The most important service transition roles and responsibilities
- service asset manager
- configuration manager
- configuration analyst
- configuration administrator/librarian
- CMS/tools administrator
- change manager
- release packaging and build manager
- deployment manager
2. Functions and Processes
2.1 Transition Planning and Support
Transition planning and support ensures the planning and coordination of resources in order to realize the specification of the Service Design. Transition planning and support plans changes and ensures that issues and risks are managed.
- Set up transition strategy
- Prepare Service Transition
- Plan and coordinate Service Transition
2.2 Change Management
The primary objective of change management is to enable beneficial changes to be made, with minimal disruption to IT services. Change management ensures that changes are deployed in a controlled way, i.e. they are evaluated, prioritized, planned, tested, implemented and documented.
The seven R’s of change management represent a good starting point for impact analysis:
- Who raised the change? (Raised)
- What is the reason for the change? (Reason)
- What is the return required from the change? (Return)

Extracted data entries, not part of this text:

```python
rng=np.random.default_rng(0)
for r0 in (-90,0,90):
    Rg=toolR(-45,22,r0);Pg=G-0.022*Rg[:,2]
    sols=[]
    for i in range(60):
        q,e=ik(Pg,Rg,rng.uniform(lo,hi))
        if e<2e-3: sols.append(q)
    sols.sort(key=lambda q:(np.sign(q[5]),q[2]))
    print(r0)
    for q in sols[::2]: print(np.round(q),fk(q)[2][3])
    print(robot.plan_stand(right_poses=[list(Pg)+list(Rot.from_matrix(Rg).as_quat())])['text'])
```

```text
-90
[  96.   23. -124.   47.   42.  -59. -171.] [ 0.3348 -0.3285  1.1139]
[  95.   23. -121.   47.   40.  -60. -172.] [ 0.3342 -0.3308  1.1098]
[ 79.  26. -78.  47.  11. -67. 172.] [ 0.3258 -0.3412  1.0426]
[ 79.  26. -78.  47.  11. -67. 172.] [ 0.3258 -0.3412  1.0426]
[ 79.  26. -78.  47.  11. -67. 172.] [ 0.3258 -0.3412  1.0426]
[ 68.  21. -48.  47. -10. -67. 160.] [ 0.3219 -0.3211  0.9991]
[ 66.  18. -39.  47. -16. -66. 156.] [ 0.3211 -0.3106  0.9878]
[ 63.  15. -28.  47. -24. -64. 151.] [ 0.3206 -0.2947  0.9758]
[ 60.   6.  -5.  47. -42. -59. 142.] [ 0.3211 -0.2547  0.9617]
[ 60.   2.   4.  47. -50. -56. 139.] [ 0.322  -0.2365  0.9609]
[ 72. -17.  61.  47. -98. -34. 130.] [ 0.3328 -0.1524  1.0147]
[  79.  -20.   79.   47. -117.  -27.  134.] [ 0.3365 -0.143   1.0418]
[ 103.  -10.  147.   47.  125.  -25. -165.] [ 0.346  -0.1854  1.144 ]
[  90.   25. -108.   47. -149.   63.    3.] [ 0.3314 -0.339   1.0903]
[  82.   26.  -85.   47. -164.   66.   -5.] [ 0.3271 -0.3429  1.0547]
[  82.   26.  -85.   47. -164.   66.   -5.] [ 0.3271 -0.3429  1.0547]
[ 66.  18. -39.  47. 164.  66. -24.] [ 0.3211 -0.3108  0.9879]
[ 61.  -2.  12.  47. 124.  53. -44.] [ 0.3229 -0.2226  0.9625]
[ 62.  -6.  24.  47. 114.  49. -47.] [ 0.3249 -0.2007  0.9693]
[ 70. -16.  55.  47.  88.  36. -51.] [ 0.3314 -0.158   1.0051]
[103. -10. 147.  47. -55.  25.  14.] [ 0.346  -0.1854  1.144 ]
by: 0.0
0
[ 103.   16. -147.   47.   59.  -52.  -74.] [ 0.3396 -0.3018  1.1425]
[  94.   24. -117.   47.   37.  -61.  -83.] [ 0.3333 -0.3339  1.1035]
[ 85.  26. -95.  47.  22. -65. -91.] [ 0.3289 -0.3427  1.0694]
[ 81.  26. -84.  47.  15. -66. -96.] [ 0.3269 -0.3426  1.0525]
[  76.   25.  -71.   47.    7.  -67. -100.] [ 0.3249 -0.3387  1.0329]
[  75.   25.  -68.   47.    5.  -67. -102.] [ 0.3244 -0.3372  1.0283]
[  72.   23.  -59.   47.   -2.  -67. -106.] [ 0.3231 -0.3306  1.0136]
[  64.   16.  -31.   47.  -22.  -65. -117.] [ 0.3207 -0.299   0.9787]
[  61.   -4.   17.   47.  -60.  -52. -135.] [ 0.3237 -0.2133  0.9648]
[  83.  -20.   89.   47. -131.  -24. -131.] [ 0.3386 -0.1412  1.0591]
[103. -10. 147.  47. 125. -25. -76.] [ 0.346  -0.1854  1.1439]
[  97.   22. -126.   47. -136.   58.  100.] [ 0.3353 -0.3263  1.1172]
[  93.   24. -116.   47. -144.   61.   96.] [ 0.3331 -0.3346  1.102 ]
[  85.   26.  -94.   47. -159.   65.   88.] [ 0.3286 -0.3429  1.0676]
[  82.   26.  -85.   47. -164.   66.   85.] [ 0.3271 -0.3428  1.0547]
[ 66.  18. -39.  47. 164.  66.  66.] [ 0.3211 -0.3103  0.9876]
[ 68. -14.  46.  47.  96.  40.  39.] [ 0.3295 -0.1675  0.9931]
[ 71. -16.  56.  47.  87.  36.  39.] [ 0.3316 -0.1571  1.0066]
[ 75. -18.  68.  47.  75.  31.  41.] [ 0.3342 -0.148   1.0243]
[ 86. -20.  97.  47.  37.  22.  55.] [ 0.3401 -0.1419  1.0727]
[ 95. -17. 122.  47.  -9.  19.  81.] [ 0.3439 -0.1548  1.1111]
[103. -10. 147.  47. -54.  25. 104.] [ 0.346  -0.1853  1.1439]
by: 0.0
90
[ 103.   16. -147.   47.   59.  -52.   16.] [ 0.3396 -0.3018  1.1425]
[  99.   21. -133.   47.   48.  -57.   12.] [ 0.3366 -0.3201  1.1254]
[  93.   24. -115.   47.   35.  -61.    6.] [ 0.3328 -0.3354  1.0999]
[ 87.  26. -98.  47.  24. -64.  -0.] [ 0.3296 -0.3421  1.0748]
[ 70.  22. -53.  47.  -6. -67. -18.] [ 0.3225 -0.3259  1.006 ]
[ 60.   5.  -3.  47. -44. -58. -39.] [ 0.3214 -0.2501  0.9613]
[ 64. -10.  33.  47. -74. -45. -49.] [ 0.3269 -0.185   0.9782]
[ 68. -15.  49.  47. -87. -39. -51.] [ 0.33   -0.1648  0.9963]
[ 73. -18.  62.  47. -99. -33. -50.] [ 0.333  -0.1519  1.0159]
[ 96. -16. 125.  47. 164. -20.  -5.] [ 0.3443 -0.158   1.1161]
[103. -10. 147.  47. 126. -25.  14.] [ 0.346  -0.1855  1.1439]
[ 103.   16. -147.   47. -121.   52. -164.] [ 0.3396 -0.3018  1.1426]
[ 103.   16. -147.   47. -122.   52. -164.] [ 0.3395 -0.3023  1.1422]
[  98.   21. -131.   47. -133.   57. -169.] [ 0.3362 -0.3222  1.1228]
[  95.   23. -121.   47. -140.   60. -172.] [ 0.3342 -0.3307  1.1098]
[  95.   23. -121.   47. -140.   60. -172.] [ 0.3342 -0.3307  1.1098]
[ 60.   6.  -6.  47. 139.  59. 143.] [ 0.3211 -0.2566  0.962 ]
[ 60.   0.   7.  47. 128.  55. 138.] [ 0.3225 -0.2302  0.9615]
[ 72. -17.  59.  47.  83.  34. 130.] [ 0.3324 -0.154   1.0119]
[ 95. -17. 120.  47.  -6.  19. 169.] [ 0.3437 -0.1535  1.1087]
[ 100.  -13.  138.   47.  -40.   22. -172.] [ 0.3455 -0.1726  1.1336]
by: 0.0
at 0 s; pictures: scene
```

- What are the change’s risks? (Risk)
- What resources does it require? (Resources)
- Who are responsible for build, testing and implementation? (Responsible)
- Which relationships exist between this and other changes? (Relationship)
- Create and record
- Review the RFC
- Assess and evaluate changes
- Authorize the change
- Coordinate implementation
- Evaluate and close
2.3 Service Asset and Configuration Management
Service Asset and Configuration Management (SACM) manages the service assets and Configuration Items (CIs) in order to support the other service management processes. SACM defines the service and infrastructure components and maintains accurate configuration records.
Configuration Item (CI)
A Configuration Item (CI) is an asset, service component or other item that is (or will be) controlled by configuration management.
Attribute:An attribute is a piece of information about a CI.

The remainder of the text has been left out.